Symptoms can be seen within 30 minutes and up to two weeks after eating contaminated food.

One of the ways people acquire foodborne illnesses is by not thawing food properly.

There are four ways to thaw food properly. These include thawing in the refrigerator, thawing under running water, thawing while cooking, and thawing in the microwave oven.
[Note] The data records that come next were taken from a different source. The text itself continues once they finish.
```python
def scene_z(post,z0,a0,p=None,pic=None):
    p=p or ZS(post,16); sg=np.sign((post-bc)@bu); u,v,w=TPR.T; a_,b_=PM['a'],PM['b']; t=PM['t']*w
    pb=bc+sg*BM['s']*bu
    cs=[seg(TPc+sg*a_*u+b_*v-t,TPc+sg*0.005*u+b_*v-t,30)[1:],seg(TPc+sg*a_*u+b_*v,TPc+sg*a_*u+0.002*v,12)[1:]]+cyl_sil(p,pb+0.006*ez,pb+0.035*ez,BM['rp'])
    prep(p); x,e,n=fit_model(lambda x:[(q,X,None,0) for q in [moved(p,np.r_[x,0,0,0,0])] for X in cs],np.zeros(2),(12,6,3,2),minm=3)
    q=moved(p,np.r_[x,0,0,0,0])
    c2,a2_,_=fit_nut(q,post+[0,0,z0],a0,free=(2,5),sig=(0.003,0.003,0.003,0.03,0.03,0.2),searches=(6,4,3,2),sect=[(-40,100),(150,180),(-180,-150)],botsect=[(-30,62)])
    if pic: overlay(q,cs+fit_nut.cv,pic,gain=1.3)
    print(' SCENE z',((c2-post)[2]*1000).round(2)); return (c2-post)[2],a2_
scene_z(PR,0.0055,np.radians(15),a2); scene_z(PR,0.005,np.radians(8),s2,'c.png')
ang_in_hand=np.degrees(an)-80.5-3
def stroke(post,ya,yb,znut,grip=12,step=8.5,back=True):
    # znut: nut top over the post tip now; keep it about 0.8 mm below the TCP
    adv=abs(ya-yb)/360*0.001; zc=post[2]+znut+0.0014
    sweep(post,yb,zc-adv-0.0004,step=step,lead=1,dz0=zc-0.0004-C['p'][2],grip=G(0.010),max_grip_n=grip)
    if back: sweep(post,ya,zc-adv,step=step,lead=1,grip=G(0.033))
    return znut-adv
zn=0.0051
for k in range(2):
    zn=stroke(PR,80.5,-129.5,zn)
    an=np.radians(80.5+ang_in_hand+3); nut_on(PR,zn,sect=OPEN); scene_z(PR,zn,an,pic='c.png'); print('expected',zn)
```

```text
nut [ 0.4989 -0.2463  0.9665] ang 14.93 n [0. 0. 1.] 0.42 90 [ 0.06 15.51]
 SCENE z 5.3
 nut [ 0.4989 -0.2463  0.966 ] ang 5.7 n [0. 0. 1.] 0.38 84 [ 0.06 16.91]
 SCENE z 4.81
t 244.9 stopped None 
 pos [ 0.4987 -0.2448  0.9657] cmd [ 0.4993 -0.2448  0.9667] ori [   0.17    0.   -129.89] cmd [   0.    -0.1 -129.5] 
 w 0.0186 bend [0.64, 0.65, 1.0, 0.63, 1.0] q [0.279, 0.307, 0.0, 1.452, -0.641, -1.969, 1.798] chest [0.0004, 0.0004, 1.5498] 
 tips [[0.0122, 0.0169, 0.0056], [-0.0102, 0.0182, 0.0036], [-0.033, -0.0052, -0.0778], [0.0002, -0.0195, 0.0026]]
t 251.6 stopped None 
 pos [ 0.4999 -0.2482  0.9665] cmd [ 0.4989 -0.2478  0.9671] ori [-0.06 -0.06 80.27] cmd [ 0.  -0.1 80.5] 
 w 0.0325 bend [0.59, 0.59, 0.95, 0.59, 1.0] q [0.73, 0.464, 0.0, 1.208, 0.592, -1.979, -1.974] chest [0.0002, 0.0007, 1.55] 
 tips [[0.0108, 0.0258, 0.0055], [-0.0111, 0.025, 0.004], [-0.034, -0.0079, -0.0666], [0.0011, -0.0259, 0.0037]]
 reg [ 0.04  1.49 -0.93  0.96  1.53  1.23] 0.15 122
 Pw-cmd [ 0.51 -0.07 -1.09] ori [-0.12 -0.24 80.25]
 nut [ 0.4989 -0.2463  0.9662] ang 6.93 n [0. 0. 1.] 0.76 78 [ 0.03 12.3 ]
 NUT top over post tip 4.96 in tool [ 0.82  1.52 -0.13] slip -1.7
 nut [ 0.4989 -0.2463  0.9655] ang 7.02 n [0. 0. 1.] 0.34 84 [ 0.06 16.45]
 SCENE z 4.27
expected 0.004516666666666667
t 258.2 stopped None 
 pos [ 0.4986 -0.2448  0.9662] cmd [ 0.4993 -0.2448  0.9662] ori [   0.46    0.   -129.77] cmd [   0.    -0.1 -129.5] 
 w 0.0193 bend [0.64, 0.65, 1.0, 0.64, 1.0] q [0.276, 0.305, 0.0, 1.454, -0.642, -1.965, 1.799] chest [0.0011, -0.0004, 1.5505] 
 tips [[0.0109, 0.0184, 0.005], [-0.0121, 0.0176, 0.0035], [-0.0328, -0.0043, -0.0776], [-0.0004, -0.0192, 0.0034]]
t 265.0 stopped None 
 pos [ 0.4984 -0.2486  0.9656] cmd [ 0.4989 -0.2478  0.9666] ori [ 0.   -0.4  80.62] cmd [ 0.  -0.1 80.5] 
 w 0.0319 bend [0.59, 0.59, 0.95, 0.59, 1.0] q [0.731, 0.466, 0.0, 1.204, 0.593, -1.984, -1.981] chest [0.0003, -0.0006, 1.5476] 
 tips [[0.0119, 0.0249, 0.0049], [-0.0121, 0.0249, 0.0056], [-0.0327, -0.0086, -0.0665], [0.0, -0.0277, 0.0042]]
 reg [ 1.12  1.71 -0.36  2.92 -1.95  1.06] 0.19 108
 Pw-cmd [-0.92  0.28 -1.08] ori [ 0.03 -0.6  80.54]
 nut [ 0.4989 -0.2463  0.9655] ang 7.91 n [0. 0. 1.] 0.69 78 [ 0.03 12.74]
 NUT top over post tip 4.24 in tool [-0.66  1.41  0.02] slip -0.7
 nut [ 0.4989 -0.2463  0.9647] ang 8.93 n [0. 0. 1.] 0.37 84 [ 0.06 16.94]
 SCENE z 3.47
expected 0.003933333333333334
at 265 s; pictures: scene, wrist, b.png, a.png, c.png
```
  • To thaw foods in the refrigerator, the temperature should be at or less than 41 degrees Fahrenheit. This should be used when a large piece of meat is going to be used in a few days.  ("A large turkey can take two to four days to thaw in the refrigerator," said Roberts. "So it is important to plan ahead, especially at holiday times.")
  • Running water can also be used to thaw foods. This must take place in a clean sink, letting the water drain. The water should be cold, at or less than 70 degrees.  (A large piece of meat or turkey also can be thawed using the sink method. Place cold water in the sink, ice can be added to make the water very cold. Place the meat in its wrapper in the cold water. Turn the meat and change the water every 30 minutes to thaw more quickly. )
  • "It is possible to thaw food while cooking. However, it is important to use a thermometer and check the internal temperature of the meat. This will ensure it is cooked properly," said Roberts.
  • A microwave oven can also be used to thaw food. This is ideal with smaller pieces of meat. Large meats, such as turkeys and chicken may not thaw completely. ("Once food is thawed in the microwave, it needs to be cooked immediately for food safety," said Roberts.)

Proper thawing is necessary to reduce or slow the microorganism growth. Microorganisms cause food borne illnesses.

"It is important to never thaw food at room temperature," said Roberts.